The jury then deliberated for an additional three hours and sent the trial court a
note stating that "[W]e are at an impasse. 7 to 5. Require further instruction from the
court." The trial court referred the jury to its previous answer and stated: "Please
continue to deliberate." After reading the trial court's answer, the jury foreman then
began a series of votes starting at $2.5 million and increasing the amount of damages
8 with each unsuccessful vote. When the amount reached $2.8 million, nine jurors voted in
the affirmative, and the jury promptly returned a verdict in that amount without any
further deliberation.
C. Postrial Proceedings
Following the verdict, DeJong moved for a new trial on, among other grounds, his
contention that the jury had returned an improper compromise verdict.

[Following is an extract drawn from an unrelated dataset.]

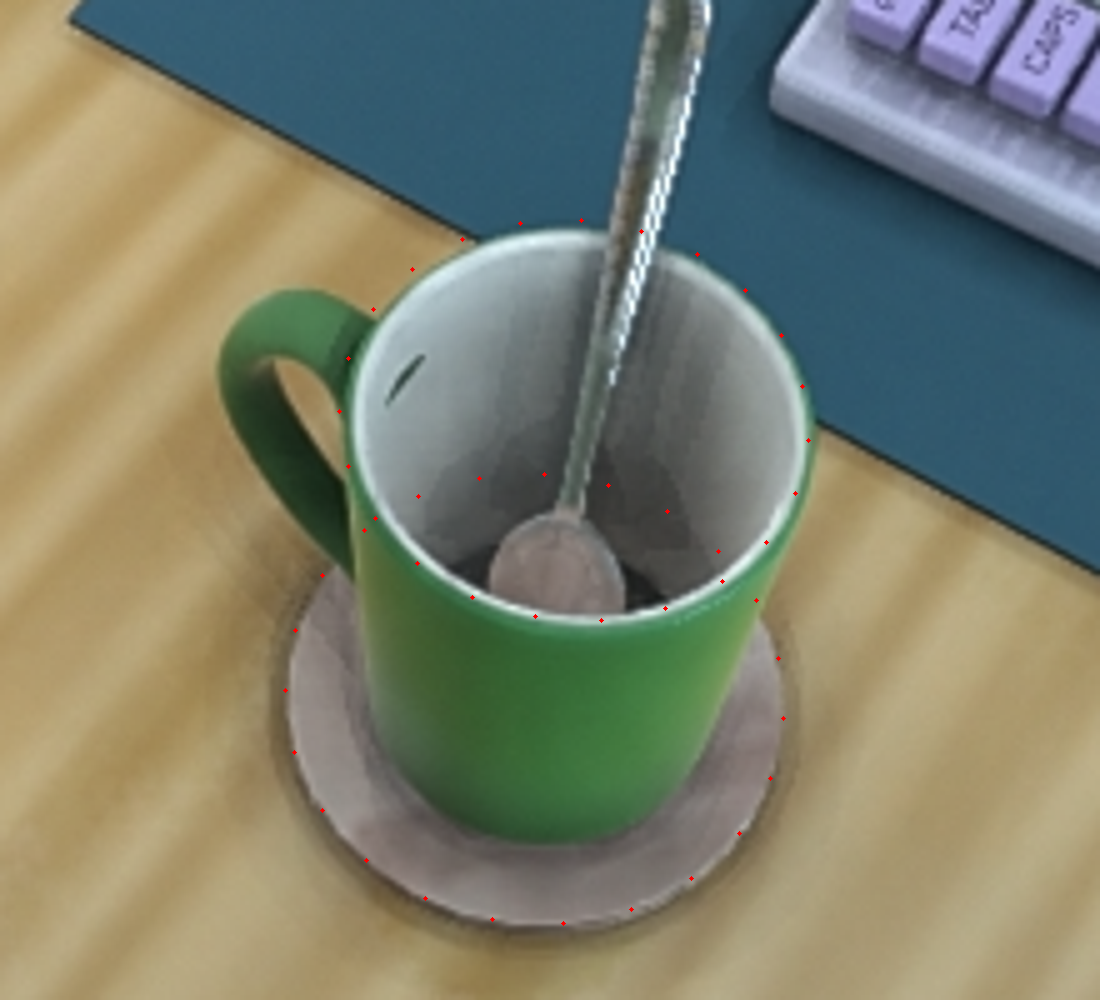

DeJong pointed
out that at trial, Buckley had repeatedly argued that under the terms of his agreement with
DeJong, he was owed $5 million.
Relying on testimony the founder of Agripost had given to the effect that it had
cost him between $2 and $3 million to open a trash-to-compost facility, Buckley argued
that the jury could have relied on that testimony to determine that he had suffered $2.8
million in damages. The trial court agreed with Buckley and denied the motion for new
trial.
DeJong filed a timely notice of appeal.
DISCUSSION
I
In his principal arguments on appeal, DeJong argues that the jury's verdict was an
improper compromise or, in the alternative, a chance verdict. We agree that the jury
improperly compromised in reaching its verdict and accordingly reverse the judgment.
A. Standard of Review
Contrary to Buckley's contention, when as here, a motion for new trial is made on
9 the grounds a verdict was the product of jury misconduct, we review the trial court's
ruling de novo. "'In reviewing the denial of a motion for new trial based on jury
misconduct, the appellate court "has a constitutional obligation [citation] to review the
entire record, including the evidence, and to determine independently whether the act of
misconduct, if it occurred, prevented the complaining party from having a fair trial."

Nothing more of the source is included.